Muchos padres están pasando más tiempo con sus hijos que el que han pasado nunca, y que el que nunca volverán a pasar.
Por Juan Francisco Dávila Blázquez. 24 abril, 2020.Si lee usted este artículo, quiero asumir que no enfrenta la quiebra de su negocio, o no prevé quedarse sin empleo cuando la cuarentena termine. Quiero asumir también que no ha perdido ningún ser querido por la pandemia. Quiero asumirlo.
No sé si, cuando termine la amenaza del virus, los ciudadanos querremos volver a vivir como en febrero de 2020. Me explico. Mucho se habla del descenso de la contaminación y del retorno de aves a las costas peruanas. Poco, o nada, se habla del silencio. Vivo en una zona tranquila, especialmente de noche, pero desde que empezó la cuarentena, el silencio de la calle es abrumador. Salvo por las sirenas del serenazgo a las ocho y las carreras de los niños de los vecinos de arriba, no se oye más que el viento y los cantos de los pájaros.
Pienso en la diferencia brutal para quienes viven en avenidas congestionadas, despiertos habitualmente desde temprano por los bocinazos y los motores de autobuses de cincuenta años de antigüedad. Ahora, dormimos hasta una hora prudente, sin que ningún ruido altere nuestras fases REM de sueño. Y no tenemos que cerrar la ventana para que el escape libre de alguna motocicleta no perfore nuestros tímpanos.
Pienso en el tráfico. En los días previos a la cuarentena, cuando ya la gente estaba asustada, resultaba mucho más fácil manejar por la ciudad, lo cual muestra que buena parte de la congestión vehicular de lunes a viernes no es por gente que va a trabajar, sino por movimientos evitables: una gestión en el banco que se podría hacer por Internet, una reunión sencilla que se podría sostener por videoconferencia, una compra que se podría evitar si se planificara mejor. El tráfico de una ciudad cosmopolita como Lima, de diez millones de habitantes y una sola línea de metro —la segunda aún sigue en construcción— es insufrible.
Los niños. Muchos padres están pasando más tiempo con sus hijos que el que han pasado nunca, y que el que nunca volverán a pasar.
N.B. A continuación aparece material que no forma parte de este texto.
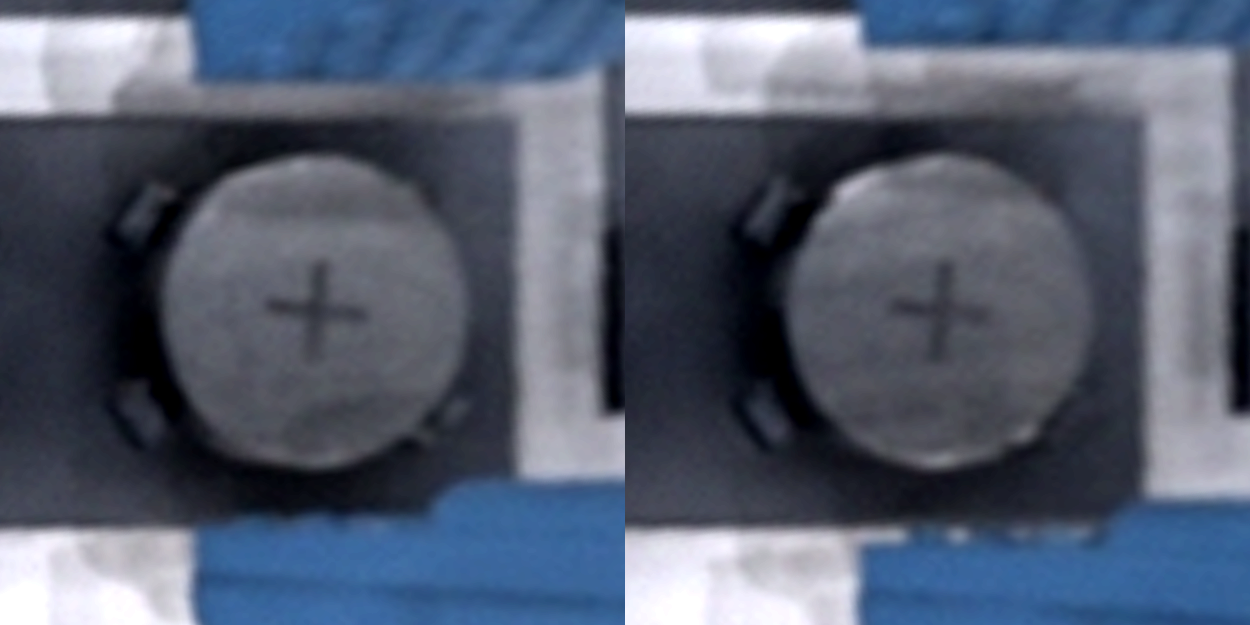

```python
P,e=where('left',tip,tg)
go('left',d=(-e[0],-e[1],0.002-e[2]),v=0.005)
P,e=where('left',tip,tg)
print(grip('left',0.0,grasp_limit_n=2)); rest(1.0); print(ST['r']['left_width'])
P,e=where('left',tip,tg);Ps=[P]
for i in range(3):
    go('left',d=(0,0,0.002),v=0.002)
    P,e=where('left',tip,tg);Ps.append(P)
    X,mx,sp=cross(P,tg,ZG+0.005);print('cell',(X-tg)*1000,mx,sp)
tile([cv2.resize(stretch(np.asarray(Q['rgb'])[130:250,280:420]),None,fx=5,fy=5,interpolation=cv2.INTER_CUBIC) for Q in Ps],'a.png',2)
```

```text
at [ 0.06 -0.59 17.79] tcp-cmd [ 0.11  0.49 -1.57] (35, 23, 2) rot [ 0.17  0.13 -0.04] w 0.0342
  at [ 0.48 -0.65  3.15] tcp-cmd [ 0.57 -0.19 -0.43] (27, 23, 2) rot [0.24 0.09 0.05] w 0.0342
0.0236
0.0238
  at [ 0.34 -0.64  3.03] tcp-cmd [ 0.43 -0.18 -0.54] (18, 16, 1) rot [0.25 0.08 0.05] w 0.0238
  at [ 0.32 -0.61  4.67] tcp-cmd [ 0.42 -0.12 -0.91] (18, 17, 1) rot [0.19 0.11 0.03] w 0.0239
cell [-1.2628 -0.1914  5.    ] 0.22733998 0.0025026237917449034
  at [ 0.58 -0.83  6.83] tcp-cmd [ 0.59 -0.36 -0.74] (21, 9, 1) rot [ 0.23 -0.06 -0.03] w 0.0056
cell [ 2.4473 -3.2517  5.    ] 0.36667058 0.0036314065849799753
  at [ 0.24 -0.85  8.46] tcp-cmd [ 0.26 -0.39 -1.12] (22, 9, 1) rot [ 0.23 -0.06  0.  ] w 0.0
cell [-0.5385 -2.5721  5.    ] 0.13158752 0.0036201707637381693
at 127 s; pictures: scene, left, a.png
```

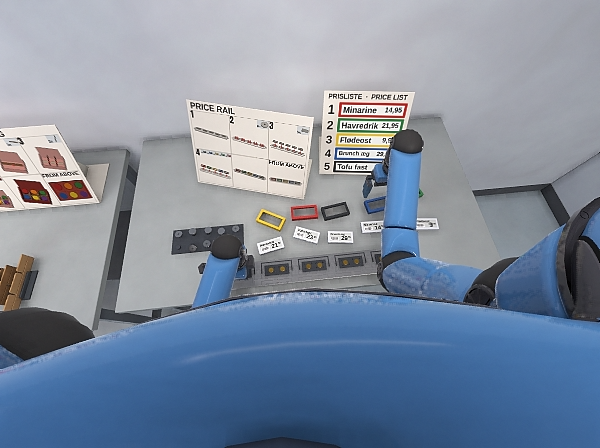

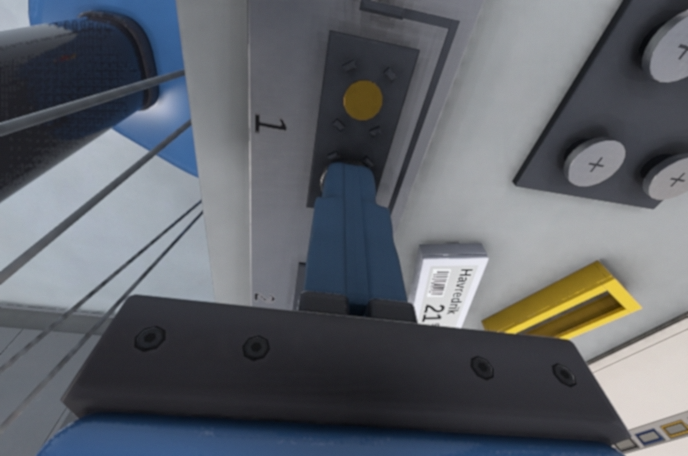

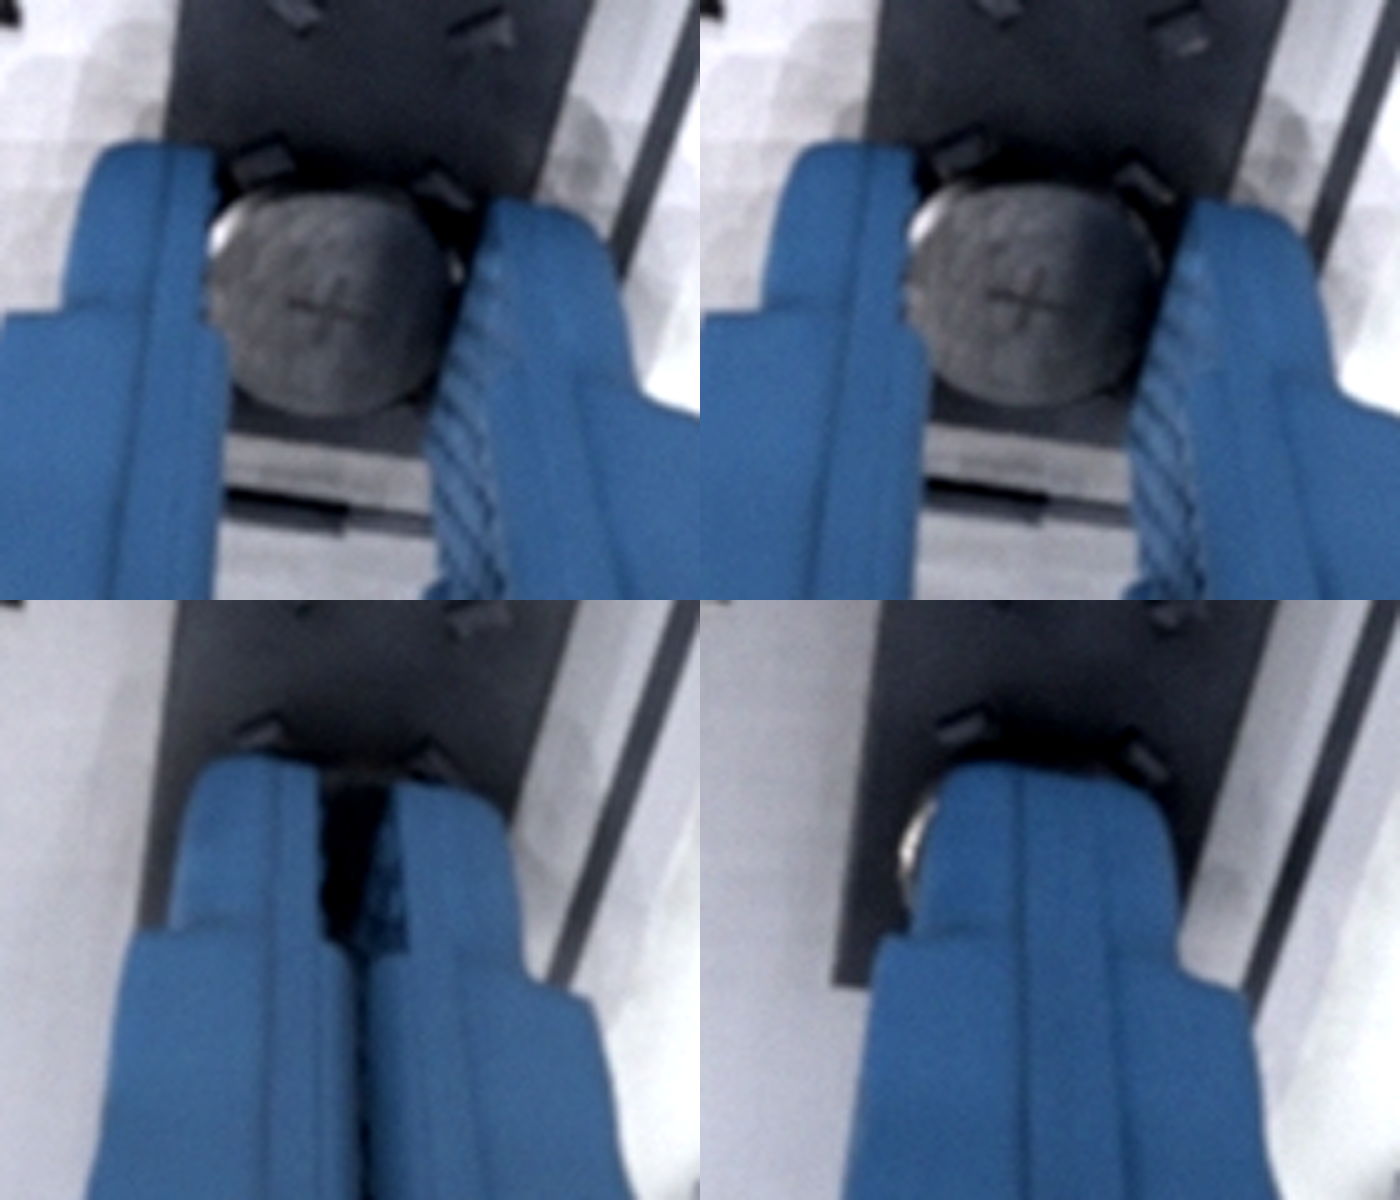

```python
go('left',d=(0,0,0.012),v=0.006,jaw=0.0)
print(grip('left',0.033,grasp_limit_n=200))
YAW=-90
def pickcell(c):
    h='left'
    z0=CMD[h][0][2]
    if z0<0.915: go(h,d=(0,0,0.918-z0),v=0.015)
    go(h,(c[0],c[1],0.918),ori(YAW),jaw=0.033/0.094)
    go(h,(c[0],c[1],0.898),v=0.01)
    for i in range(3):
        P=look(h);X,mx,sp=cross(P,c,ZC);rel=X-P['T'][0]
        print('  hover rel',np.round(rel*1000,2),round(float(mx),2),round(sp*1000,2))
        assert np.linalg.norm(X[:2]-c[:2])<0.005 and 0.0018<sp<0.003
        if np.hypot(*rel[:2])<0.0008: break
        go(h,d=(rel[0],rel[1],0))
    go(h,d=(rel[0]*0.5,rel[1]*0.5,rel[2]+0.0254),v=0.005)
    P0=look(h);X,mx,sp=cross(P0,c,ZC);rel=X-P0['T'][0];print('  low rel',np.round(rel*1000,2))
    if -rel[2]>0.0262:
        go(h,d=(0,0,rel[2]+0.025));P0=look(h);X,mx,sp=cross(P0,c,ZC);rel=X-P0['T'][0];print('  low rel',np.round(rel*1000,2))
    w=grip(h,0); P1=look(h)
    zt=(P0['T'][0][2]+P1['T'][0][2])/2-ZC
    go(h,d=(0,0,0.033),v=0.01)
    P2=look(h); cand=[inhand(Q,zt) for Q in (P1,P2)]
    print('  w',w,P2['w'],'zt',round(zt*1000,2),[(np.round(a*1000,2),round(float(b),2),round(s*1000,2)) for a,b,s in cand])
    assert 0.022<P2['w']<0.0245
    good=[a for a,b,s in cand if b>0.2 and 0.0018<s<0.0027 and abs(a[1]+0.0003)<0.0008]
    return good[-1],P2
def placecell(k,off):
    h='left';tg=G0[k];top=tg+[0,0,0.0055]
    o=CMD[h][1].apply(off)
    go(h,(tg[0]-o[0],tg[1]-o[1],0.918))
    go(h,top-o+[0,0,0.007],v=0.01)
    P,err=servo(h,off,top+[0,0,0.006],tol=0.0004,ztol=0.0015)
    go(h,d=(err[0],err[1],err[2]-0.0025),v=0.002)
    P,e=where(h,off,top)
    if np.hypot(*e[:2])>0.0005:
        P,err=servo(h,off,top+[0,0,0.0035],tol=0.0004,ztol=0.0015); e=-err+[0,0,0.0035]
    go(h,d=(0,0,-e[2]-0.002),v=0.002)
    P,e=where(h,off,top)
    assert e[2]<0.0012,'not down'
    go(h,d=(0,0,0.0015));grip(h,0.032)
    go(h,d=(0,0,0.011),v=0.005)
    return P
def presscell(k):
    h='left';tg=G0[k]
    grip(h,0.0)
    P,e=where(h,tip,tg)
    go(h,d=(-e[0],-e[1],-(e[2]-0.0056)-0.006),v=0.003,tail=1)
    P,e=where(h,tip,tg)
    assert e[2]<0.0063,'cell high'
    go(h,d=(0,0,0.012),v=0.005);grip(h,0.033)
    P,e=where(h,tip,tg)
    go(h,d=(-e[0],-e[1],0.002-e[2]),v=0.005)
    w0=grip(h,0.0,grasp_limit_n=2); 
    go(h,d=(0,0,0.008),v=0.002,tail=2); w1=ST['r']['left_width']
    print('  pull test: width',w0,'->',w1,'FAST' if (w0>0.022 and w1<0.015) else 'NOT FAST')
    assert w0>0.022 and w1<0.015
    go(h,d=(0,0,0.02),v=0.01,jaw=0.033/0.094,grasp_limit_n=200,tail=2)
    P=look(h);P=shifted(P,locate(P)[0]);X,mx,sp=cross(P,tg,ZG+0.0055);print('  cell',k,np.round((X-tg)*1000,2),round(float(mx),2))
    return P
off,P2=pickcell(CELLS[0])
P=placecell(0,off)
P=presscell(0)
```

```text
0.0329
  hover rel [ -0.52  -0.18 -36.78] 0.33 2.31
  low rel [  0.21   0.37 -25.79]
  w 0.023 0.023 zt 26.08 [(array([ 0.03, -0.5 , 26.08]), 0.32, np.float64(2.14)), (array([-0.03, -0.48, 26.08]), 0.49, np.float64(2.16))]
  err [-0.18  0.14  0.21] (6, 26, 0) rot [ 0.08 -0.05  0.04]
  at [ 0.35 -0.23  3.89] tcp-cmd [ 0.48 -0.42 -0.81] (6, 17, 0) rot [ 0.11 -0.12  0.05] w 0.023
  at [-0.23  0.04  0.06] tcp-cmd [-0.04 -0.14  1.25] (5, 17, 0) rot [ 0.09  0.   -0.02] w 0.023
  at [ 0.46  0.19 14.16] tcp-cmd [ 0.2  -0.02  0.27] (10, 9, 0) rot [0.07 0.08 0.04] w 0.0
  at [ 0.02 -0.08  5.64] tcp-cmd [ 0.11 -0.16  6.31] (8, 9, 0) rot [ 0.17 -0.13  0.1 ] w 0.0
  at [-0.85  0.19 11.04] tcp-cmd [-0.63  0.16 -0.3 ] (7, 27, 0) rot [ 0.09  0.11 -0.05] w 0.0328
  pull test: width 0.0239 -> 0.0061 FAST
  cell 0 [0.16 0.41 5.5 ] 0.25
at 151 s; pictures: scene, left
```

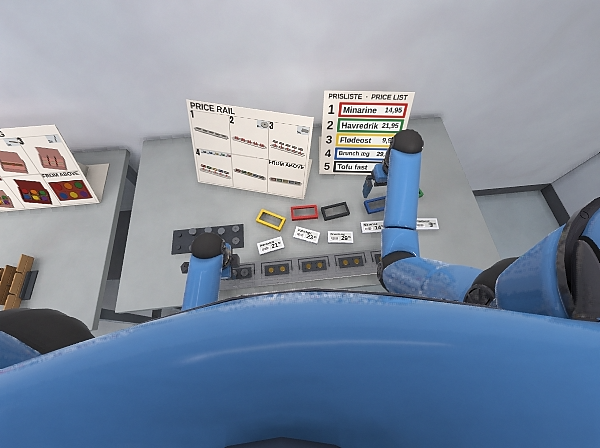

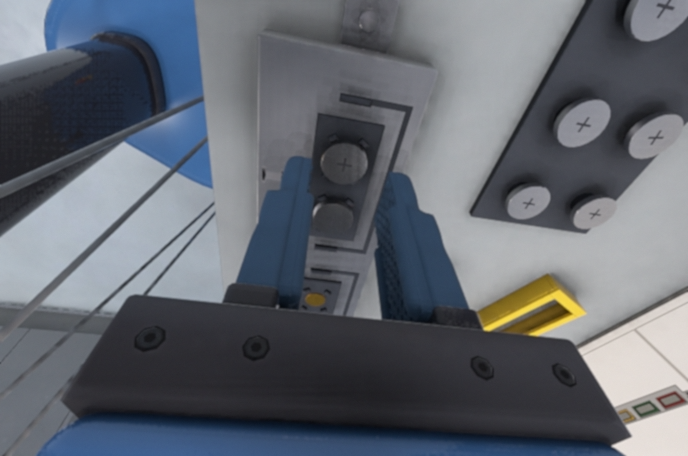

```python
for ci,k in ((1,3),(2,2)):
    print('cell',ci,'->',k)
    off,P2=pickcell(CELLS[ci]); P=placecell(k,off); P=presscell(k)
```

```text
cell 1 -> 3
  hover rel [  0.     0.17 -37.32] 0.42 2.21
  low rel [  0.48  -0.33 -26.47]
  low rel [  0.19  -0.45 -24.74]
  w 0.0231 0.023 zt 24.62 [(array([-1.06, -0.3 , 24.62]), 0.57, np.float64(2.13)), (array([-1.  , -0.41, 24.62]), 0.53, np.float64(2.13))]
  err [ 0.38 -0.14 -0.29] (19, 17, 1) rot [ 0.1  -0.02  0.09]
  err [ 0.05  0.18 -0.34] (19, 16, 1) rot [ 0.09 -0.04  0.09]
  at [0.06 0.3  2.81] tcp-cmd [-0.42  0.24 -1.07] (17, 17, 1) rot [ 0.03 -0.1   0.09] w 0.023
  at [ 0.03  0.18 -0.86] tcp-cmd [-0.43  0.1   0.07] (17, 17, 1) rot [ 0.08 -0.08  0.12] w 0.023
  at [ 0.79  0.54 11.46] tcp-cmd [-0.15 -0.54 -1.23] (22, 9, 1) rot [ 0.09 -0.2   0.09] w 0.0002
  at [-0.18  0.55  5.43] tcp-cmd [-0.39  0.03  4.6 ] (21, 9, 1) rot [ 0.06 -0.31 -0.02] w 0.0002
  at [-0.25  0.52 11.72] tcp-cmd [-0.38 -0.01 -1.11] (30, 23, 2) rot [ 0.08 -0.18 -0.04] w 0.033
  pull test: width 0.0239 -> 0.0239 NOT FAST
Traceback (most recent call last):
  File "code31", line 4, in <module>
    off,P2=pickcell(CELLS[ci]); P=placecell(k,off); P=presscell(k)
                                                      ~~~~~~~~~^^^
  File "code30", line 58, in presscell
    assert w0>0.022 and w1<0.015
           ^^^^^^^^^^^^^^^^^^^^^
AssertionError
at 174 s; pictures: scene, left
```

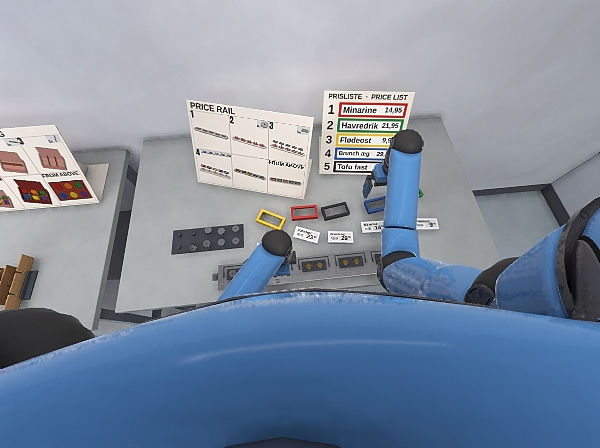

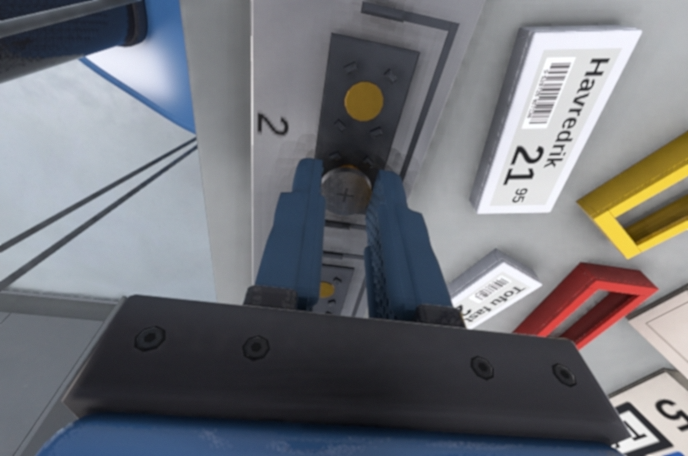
Si no son de esos ciegos que no quieren ver, ya habrán descubierto en ellos comportamientos que desconocían y caracteres que ignoraban. Ya sabrán qué estudian en el colegio y cómo se llaman sus compañeros de clase. No tengo claro si, después de esta convivencia, los padres se conformarán con hablar a sus hijos una hora antes de dormir.
Algún día los medicamentos evitarán que el Covid-19 sea mortal, y las muestras de detección serán tan accesibles como los test de embarazo. Si ese día todo vuelve a ser como en febrero del 2020, habremos tirado por la ventana una oportunidad de oro.
(Este es un artículo de opinión. Las ideas y opiniones expresadas en él son de responsabilidad del autor).